It’s been a rough few weeks for public education here in Connecticut.
When the state Education Department dumped the ‘funny math’ of previous regimes, it found high school graduation rates were actually much worse than originally reported, closer to 80 percent than the 90-plus the state had been touting.
When UConn budgeters took a look at the widening gap between the number of students and faculty members, it enacted a major fee increase. Then there was the third successive rebuff from the feds on the state’s application for Race for the Top funds and another round of statistics showing a gaping disparity in achievement scores. Stir in the recurring reverberations from cheating on standardized testing and, well, the picture is bleak heading into a legislative session where education is the central topic.
So it comes as welcome news that the state’s 41,000 unionized teachers, represented by the Connecticut Education Association, are willing to bend on tenure and on streamlining the disciplinary process to purge the system of under-performing teachers. Any flexibility in these areas has been hard to extract so any movement is welcome.
However, it’s clear we still have a long way to go before we can be confident we have a system that works.
Under the plan unveiled by the CEA, there would be more frequent and more standardized evaluation of teachers but less of a focus on measureable results. The time it takes to dismiss a failing teacher would come down from 120 to 85 days. And only one arbitrator would be needed, not three.
As much as we’d like to applaud progress in this arena, those half steps still leave us miles from where we need to be.
Sure, we all dislike the idea of ‘teaching to the test’ but some measurement of results is needed.
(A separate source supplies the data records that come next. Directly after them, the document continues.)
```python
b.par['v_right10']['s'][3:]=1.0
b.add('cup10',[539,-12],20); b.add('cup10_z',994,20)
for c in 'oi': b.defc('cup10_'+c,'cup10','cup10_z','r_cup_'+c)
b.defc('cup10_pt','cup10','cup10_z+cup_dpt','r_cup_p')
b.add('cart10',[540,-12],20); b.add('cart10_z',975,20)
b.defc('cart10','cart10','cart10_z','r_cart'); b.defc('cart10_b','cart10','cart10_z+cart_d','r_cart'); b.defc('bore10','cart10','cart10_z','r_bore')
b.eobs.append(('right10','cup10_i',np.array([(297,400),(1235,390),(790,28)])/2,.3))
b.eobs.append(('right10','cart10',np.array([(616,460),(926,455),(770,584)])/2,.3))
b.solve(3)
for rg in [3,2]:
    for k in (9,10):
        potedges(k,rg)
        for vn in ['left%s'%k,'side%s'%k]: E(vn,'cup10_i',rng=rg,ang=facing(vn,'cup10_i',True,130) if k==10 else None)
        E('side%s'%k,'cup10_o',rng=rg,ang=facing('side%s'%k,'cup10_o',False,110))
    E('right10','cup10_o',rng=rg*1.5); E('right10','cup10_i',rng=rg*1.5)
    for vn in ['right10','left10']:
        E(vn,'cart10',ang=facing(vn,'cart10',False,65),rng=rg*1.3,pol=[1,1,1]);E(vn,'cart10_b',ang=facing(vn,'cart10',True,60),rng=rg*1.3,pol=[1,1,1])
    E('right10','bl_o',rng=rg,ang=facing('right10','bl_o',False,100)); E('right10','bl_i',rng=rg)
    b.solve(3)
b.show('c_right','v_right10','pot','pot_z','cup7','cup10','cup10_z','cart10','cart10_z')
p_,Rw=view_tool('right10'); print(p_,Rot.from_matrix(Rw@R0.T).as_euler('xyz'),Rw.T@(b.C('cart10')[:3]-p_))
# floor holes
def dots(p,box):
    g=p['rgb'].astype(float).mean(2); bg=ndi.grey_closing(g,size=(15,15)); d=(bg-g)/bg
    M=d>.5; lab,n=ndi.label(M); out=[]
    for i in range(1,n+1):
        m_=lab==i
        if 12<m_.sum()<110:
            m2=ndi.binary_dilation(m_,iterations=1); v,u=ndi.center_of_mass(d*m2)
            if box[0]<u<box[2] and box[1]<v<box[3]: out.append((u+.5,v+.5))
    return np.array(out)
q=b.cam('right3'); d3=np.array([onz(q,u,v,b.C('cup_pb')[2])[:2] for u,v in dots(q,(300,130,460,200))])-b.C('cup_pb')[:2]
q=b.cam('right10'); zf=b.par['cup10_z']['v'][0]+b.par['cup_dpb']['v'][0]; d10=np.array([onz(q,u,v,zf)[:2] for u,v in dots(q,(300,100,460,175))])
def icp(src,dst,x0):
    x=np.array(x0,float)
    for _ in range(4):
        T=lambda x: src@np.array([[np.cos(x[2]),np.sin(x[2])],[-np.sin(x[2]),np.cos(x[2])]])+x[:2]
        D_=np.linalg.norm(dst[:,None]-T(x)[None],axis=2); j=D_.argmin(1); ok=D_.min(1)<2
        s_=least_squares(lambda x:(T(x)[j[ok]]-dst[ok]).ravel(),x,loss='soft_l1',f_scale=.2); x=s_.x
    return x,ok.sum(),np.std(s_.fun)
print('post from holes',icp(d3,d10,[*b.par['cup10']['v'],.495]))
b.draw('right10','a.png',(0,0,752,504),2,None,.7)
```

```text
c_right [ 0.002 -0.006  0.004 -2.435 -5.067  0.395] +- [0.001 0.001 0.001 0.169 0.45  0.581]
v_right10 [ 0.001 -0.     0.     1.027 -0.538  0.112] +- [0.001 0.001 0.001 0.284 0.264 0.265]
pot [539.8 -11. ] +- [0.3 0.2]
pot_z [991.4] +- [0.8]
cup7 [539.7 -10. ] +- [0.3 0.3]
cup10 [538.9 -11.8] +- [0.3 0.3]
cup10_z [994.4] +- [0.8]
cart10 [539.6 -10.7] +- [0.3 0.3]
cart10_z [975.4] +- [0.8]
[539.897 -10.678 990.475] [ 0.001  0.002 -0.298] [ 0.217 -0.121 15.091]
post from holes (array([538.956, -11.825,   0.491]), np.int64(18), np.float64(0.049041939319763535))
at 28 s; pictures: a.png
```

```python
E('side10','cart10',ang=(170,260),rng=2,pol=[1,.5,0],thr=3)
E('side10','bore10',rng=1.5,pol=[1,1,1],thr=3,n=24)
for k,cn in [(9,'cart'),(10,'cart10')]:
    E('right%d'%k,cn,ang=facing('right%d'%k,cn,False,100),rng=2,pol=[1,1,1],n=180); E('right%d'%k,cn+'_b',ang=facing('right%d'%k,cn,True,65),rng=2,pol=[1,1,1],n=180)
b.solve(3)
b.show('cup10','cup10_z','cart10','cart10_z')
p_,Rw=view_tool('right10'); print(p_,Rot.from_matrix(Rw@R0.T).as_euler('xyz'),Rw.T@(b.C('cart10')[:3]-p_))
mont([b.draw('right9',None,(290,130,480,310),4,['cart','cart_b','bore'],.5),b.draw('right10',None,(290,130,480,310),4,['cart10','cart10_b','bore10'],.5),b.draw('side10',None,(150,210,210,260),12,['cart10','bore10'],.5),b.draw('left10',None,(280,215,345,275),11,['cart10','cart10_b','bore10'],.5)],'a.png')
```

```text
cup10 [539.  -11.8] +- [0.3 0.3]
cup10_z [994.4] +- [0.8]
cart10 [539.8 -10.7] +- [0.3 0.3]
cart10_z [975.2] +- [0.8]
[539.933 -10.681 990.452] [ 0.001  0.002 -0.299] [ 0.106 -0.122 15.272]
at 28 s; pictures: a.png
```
If we leave teacher evaluations to the subjective methods of the existing system — the same one that has raised social promotion to a high art and foisted a massive remedial burden on the state’s college system — everybody will get the ‘I’m teacher of the month’ bumper sticker.
Similarly, while teachers need some protection from the political whims of school officials, these are not Supreme Court posts with lifetime tenure. Some system of renewable term contracts seems a plausible solution — perhaps a five-year contract for high-performing teachers; three years for fully functional teachers; one year of probationary employment accompanied by some remedial training for those who need to improve.
We hope this is one of the areas where the Malloy administration pushes back against the tidal wave of labor sentiment. It’s a tough task for Governor Malloy, since it was groups like the teachers union who handed him a narrow Election Day victory. Still, if we’ve come this far, it seems a shame to stop before we have a meaningful improvement.
From the perspective of business, it’s important that the school system does a better job of turning out workers who are ready for 21st-century careers. As futurist Ken Gronbach points out (Q&A, Page 8), the youth of Generation Y hold the future of the state’s economy in their hands. It would be a tragedy if the best they can aspire to is asking if we want fries with our fast-food order.
This is a rare moment when all the forces are focused on making substantive improvement. A labor-friendly governor is in a unique position to be heard when he says change is needed. Still, the road ahead will be bumpy as legislators and special interests wrestle over how much change is enough.
The governor’s statements so far have been encouraging. “We should not and will not accept half-measures and repackaged versions of the status quo,” he said recently.
We’re rooting for him to stand firm on this issue. Nothing short of the state’s economic future is at stake.